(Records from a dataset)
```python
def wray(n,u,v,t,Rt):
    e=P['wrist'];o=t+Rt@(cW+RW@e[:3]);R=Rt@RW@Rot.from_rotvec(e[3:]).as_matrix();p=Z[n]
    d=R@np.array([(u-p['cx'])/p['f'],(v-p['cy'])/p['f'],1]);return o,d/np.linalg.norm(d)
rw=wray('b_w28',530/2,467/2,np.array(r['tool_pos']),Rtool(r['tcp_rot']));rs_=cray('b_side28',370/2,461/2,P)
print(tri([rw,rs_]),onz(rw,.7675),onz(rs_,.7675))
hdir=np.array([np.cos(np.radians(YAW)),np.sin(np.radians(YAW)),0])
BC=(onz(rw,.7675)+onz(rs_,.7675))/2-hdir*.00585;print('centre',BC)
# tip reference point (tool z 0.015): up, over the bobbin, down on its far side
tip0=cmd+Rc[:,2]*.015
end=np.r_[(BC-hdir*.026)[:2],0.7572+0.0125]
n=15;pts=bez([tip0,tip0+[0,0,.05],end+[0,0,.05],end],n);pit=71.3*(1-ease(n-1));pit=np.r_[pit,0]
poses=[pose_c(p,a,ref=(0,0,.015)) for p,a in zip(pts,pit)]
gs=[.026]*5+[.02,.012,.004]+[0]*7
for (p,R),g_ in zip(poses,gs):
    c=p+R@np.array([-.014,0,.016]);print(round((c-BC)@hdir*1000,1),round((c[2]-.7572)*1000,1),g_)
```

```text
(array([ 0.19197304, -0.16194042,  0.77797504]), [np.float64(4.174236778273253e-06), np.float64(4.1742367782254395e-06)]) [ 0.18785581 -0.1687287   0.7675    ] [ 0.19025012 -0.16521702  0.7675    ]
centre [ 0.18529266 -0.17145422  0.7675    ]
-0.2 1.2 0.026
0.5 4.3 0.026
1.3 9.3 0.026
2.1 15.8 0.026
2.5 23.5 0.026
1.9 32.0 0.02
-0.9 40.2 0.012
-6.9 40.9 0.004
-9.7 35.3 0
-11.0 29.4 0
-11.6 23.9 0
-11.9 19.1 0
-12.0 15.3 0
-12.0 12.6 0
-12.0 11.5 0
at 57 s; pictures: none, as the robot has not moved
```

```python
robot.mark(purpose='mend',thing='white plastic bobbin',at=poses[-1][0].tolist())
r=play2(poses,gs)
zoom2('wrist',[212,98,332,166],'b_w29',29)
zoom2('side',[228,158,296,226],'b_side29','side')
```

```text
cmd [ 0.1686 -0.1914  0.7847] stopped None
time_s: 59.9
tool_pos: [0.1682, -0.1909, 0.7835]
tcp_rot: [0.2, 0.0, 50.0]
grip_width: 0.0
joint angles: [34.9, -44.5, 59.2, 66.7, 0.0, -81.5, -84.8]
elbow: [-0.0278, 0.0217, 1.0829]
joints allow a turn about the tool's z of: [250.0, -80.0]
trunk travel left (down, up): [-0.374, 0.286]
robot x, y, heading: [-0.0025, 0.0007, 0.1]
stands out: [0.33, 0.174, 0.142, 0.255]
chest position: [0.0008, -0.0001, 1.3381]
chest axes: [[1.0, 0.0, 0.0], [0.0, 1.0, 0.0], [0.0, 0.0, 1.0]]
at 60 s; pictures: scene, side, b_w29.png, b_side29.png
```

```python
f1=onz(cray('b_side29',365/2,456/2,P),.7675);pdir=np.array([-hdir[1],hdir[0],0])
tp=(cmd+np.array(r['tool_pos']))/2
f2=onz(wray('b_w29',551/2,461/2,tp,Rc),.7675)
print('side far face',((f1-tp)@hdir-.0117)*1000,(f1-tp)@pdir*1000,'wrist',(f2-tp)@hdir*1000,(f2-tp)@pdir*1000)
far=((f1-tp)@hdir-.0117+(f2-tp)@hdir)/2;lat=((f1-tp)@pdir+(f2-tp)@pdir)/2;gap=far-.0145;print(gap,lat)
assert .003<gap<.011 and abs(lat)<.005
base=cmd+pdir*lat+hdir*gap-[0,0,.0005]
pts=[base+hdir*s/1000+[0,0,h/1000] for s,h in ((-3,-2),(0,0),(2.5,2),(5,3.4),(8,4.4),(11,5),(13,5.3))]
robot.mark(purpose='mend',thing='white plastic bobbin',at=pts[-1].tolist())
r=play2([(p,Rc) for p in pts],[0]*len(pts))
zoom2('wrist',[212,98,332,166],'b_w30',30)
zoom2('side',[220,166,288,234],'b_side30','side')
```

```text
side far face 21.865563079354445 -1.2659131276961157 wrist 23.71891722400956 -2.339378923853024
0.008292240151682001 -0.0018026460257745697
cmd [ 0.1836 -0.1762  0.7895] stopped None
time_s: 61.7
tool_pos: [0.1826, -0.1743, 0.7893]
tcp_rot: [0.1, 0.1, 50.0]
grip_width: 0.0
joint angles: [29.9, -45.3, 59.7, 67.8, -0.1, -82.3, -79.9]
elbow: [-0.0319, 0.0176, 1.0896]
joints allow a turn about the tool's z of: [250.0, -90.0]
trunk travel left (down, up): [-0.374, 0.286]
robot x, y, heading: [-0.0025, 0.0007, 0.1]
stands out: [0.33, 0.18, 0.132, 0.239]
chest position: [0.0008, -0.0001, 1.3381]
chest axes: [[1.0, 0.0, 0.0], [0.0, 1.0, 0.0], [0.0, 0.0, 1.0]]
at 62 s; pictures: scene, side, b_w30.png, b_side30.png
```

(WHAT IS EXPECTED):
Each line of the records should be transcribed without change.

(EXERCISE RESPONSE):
```python
def wray(n,u,v,t,Rt):
    e=P['wrist'];o=t+Rt@(cW+RW@e[:3]);R=Rt@RW@Rot.from_rotvec(e[3:]).as_matrix();p=Z[n]
    d=R@np.array([(u-p['cx'])/p['f'],(v-p['cy'])/p['f'],1]);return o,d/np.linalg.norm(d)
rw=wray('b_w28',530/2,467/2,np.array(r['tool_pos']),Rtool(r['tcp_rot']));rs_=cray('b_side28',370/2,461/2,P)
print(tri([rw,rs_]),onz(rw,.7675),onz(rs_,.7675))
hdir=np.array([np.cos(np.radians(YAW)),np.sin(np.radians(YAW)),0])
BC=(onz(rw,.7675)+onz(rs_,.7675))/2-hdir*.00585;print('centre',BC)
# tip reference point (tool z 0.015): up, over the bobbin, down on its far side
tip0=cmd+Rc[:,2]*.015
end=np.r_[(BC-hdir*.026)[:2],0.7572+0.0125]
n=15;pts=bez([tip0,tip0+[0,0,.05],end+[0,0,.05],end],n);pit=71.3*(1-ease(n-1));pit=np.r_[pit,0]
poses=[pose_c(p,a,ref=(0,0,.015)) for p,a in zip(pts,pit)]
gs=[.026]*5+[.02,.012,.004]+[0]*7
for (p,R),g_ in zip(poses,gs):
    c=p+R@np.array([-.014,0,.016]);print(round((c-BC)@hdir*1000,1),round((c[2]-.7572)*1000,1),g_)
```

```text
(array([ 0.19197304, -0.16194042,  0.77797504]), [np.float64(4.174236778273253e-06), np.float64(4.1742367782254395e-06)]) [ 0.18785581 -0.1687287   0.7675    ] [ 0.19025012 -0.16521702  0.7675    ]
centre [ 0.18529266 -0.17145422  0.7675    ]
-0.2 1.2 0.026
0.5 4.3 0.026
1.3 9.3 0.026
2.1 15.8 0.026
2.5 23.5 0.026
1.9 32.0 0.02
-0.9 40.2 0.012
-6.9 40.9 0.004
-9.7 35.3 0
-11.0 29.4 0
-11.6 23.9 0
-11.9 19.1 0
-12.0 15.3 0
-12.0 12.6 0
-12.0 11.5 0
at 57 s; pictures: none, as the robot has not moved
```

```python
robot.mark(purpose='mend',thing='white plastic bobbin',at=poses[-1][0].tolist())
r=play2(poses,gs)
zoom2('wrist',[212,98,332,166],'b_w29',29)
zoom2('side',[228,158,296,226],'b_side29','side')
```

```text
cmd [ 0.1686 -0.1914  0.7847] stopped None
time_s: 59.9
tool_pos: [0.1682, -0.1909, 0.7835]
tcp_rot: [0.2, 0.0, 50.0]
grip_width: 0.0
joint angles: [34.9, -44.5, 59.2, 66.7, 0.0, -81.5, -84.8]
elbow: [-0.0278, 0.0217, 1.0829]
joints allow a turn about the tool's z of: [250.0, -80.0]
trunk travel left (down, up): [-0.374, 0.286]
robot x, y, heading: [-0.0025, 0.0007, 0.1]
stands out: [0.33, 0.174, 0.142, 0.255]
chest position: [0.0008, -0.0001, 1.3381]
chest axes: [[1.0, 0.0, 0.0], [0.0, 1.0, 0.0], [0.0, 0.0, 1.0]]
at 60 s; pictures: scene, side, b_w29.png, b_side29.png
```

```python
f1=onz(cray('b_side29',365/2,456/2,P),.7675);pdir=np.array([-hdir[1],hdir[0],0])
tp=(cmd+np.array(r['tool_pos']))/2
f2=onz(wray('b_w29',551/2,461/2,tp,Rc),.7675)
print('side far face',((f1-tp)@hdir-.0117)*1000,(f1-tp)@pdir*1000,'wrist',(f2-tp)@hdir*1000,(f2-tp)@pdir*1000)
far=((f1-tp)@hdir-.0117+(f2-tp)@hdir)/2;lat=((f1-tp)@pdir+(f2-tp)@pdir)/2;gap=far-.0145;print(gap,lat)
assert .003<gap<.011 and abs(lat)<.005
base=cmd+pdir*lat+hdir*gap-[0,0,.0005]
pts=[base+hdir*s/1000+[0,0,h/1000] for s,h in ((-3,-2),(0,0),(2.5,2),(5,3.4),(8,4.4),(11,5),(13,5.3))]
robot.mark(purpose='mend',thing='white plastic bobbin',at=pts[-1].tolist())
r=play2([(p,Rc) for p in pts],[0]*len(pts))
zoom2('wrist',[212,98,332,166],'b_w30',30)
zoom2('side',[220,166,288,234],'b_side30','side')
```

```text
side far face 21.865563079354445 -1.2659131276961157 wrist 23.71891722400956 -2.339378923853024
0.008292240151682001 -0.0018026460257745697
cmd [ 0.1836 -0.1762  0.7895] stopped None
time_s: 61.7
tool_pos: [0.1826, -0.1743, 0.7893]
tcp_rot: [0.1, 0.1, 50.0]
grip_width: 0.0
joint angles: [29.9, -45.3, 59.7, 67.8, -0.1, -82.3, -79.9]
elbow: [-0.0319, 0.0176, 1.0896]
joints allow a turn about the tool's z of: [250.0, -90.0]
trunk travel left (down, up): [-0.374, 0.286]
robot x, y, heading: [-0.0025, 0.0007, 0.1]
stands out: [0.33, 0.18, 0.132, 0.239]
chest position: [0.0008, -0.0001, 1.3381]
chest axes: [[1.0, 0.0, 0.0], [0.0, 1.0, 0.0], [0.0, 0.0, 1.0]]
at 62 s; pictures: scene, side, b_w30.png, b_side30.png
```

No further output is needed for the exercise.